Rideshare Rental Startup Expands In New York And Wisconsin

Rideshare Rentals

Many, but not all, cars meet Uber and Lyft’s standards. With Uber, for example, cars must have four doors and be newer than 15 years old to operate on their platform. Lyft has similar requirements, too, although cars must be no older than 12 years on its platform, unless a driver operates in certain coverage areas.

But some would-be rideshare drivers, who might be driving a two-door coupe or an older used car, might not meet those requirements. Some might not even own a car at all. Renting a car is not usually an option, unless it comes from an approved lender.

Enter California-based startup HyreCar, which connects rideshare drivers and car owners through an online marketplace — a car rental matchmaking service of sorts — and works with Uber and Lyft, according to its website.

Unlike services like Turo, which is focused on the broader rental market, HyreCar provides features like insurance targeted toward rideshare drivers.

The company, which is in 29 states, is growing — it added New York City and Madison, Wisconsin, to its roster of cities in 2017. And, companies that provide rideshare rentals like GM’s Maven Gig have been expanding to new cities — such as Los Angeles — as well. In short, some people need cars to drive for ridesharing platforms, and some companies are happy to supply them with vehicles.


Marketplace Over Showrooms

Rideshare rentals can be a challenging business, but HyreCar has a distinct advantage: It doesn’t own its own fleet of vehicles, compared to Uber’s Xchange unit.

Without having to maintain a fleet, HyreCar doesn’t have to spend money to grow an inventory of vehicles — Xchange purchased approximately 40,000 cars, for example. Also, unlike Xchange, HyreCar doesn’t have to come up with a place to store its inventory: Xchange kept the cars in 14 showrooms across the country, according to TheDrive.

These expenses didn’t bode well for Xchange. After running the numbers, the company realized it was losing a huge amount of money per car in its rental program — nearly $9,000 each. So, since the summer of 2017, Uber searched for a buyer.

Finally, it seemed to find one at the end of 2017: Uber reportedly reached a deal to sell the unit to Fair.com, and The Wall Street Journal said the sale of the unit marked the end of an attempt by Uber to get new drivers who don’t have access to vehicles.

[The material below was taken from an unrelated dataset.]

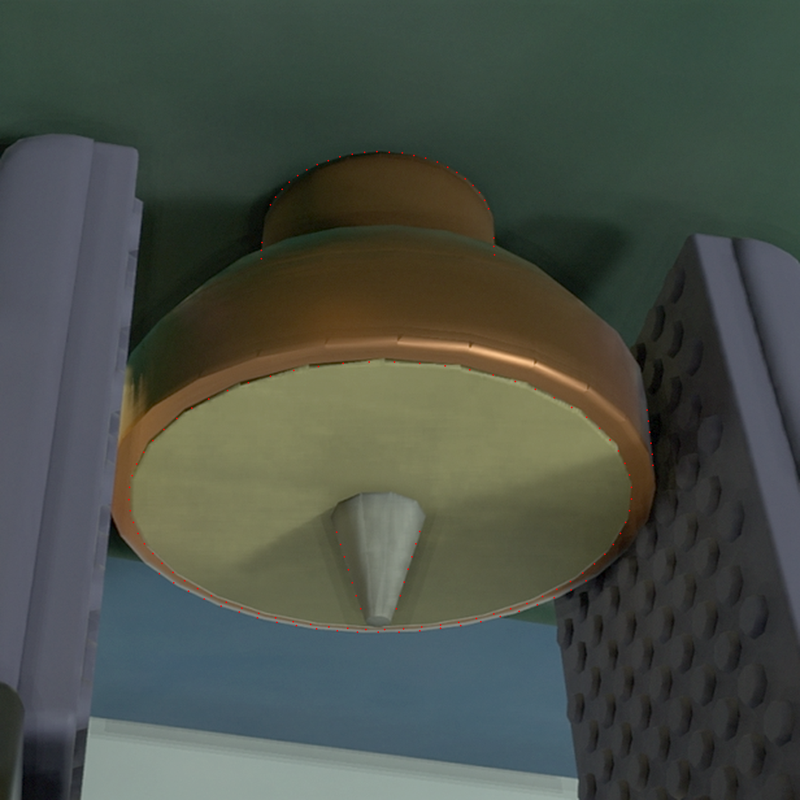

HyreCar, however, is not alone in its business of renting to rideshare drivers. Hertz, for example, offers weekly rentals for Uber drivers, and Lyft offers its “express drive” rentals, too.

But HyreCar does offer some unique features in an attempt to solve some regulatory problems for drivers. For example, those who drive for services like as Uber and Lyft in the Big Apple must have Taxi and Limousine Commission (TLC) license plates, among other requirements. So, the company has offered TLC-plated cars for its fleet since November 2017.

Beyond TLC-plated cars, the company also provides renters with the ability to run luxury cars so they can drive for Uber Black or Lyft Premier — as well as niche players like RideAlfred, which provides professional black car drivers in Wisconsin.

RideAlfred’s CEO Josh Massey said the service increases its supply of drivers by providing on-demand rentals to drivers. “By working with HyreCar, we can bring more drivers onto our service because those drivers will now have access to … vehicles with as little as a few hours notice,” he said in an announcement.

Regardless of the platform, HyreCar allows renters to make payments on their mobile devices, if they so choose, by using Stripe.



HyreCar — and services like it — may some day face the reality that Uber, Lyft and other rideshares might not require human drivers in the future. Already, Uber is investing in robotics as it prepares for a potentially driverless future, and transportation startups such as Voyage are entirely built on the premise of self-driving cars.

Still, HyreCar representatives said that self-driving cars are on the radar, but the way they see it, cars on the market are currently not set up for driverless features. They have a few strategic items on their roadmap that will allow them to pivot their model if need be.

But until self-driving cars come to the consumer market, it seems that as long as drivers want to rent cars to earn income through Uber, Lyft or other rideshares, HyreCar — and similar services — may be there to serve them.